Estados Unidos acaba de decir en público algo que durante años había mantenido deliberadamente en una zona gris: ya tiene armas operativas en el espacio. La revelación llegó casi de pasada durante la Air, Space & Cyber Conference celebrada el 14 de septiembre en Maryland . Troy Meink, secretario de la Fuerza Aérea (departamento del que depende también la Space Force) afirmó que Washington dispone actualmente de “armas de control espacial en órbita” capaces de defender a sus fuerzas frente a acciones hostiles. La propia Fuerza Aérea calificó sus palabras como el primer reconocimiento público de que la Space Force ha desplegado armas en el espacio.
Un día después, el teniente general Douglas Schiess fue todavía más explícito: miembros de la fuerza ya “operan armas en órbita”. Y ahí termina prácticamente toda la información concreta. El Pentágono se niega a explicar qué son esas armas, cuántas existen, en qué órbitas se encuentran o desde cuándo están allí. Decir “arma espacial” no significa necesariamente un satélite disparando misiles © U.S.
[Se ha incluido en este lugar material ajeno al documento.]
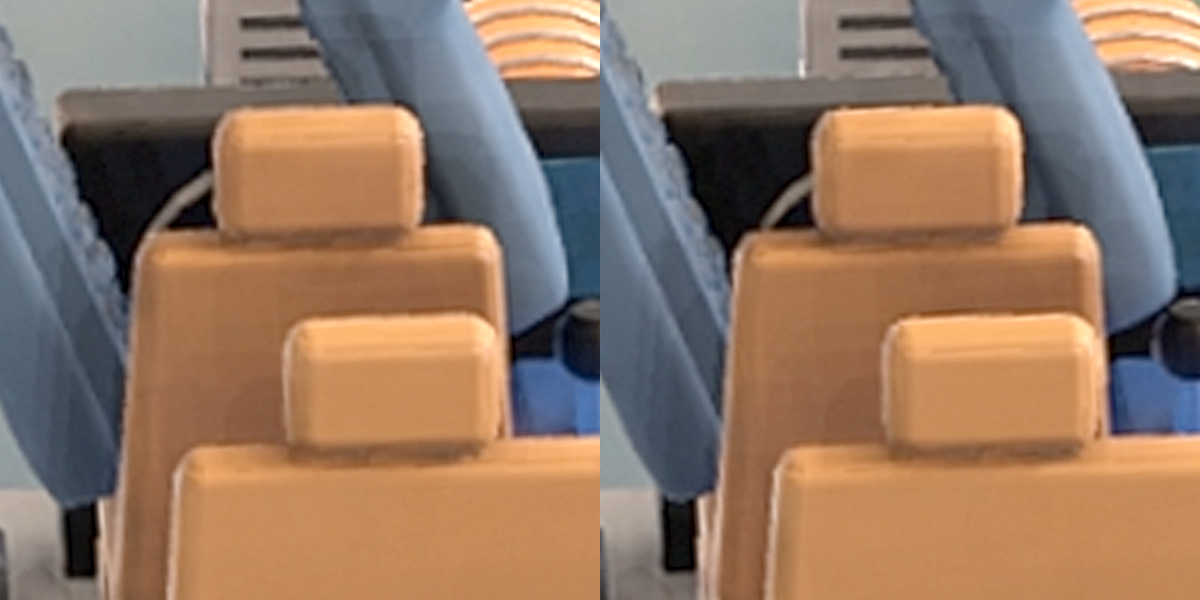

Space Force. La expresión puede evocar inmediatamente plataformas capaces de bombardear la Tierra desde el espacio, pero no hay evidencia pública de que Estados Unidos haya anunciado algo semejante. En el vocabulario militar, las capacidades de space control abarcan sistemas destinados a proteger satélites propios o impedir que un adversario utilice los suyos. Reuters señala que las opciones pueden incluir interferencias electrónicas, láseres capaces de afectar sensores o naves capaces de aproximarse y manipular otros satélites.
Qué categoría corresponde a las armas ahora reconocidas sigue clasificado. Esto también significa que no debe confundirse cualquier vehículo secreto estadounidense con esas armas. El conocido X-37B, por ejemplo, es un avión espacial militar reutilizable que realiza misiones orbitales, pero Washington no lo ha identificado como uno de los sistemas mencionados por Meink. Lo que sí ha cambiado es el lenguaje.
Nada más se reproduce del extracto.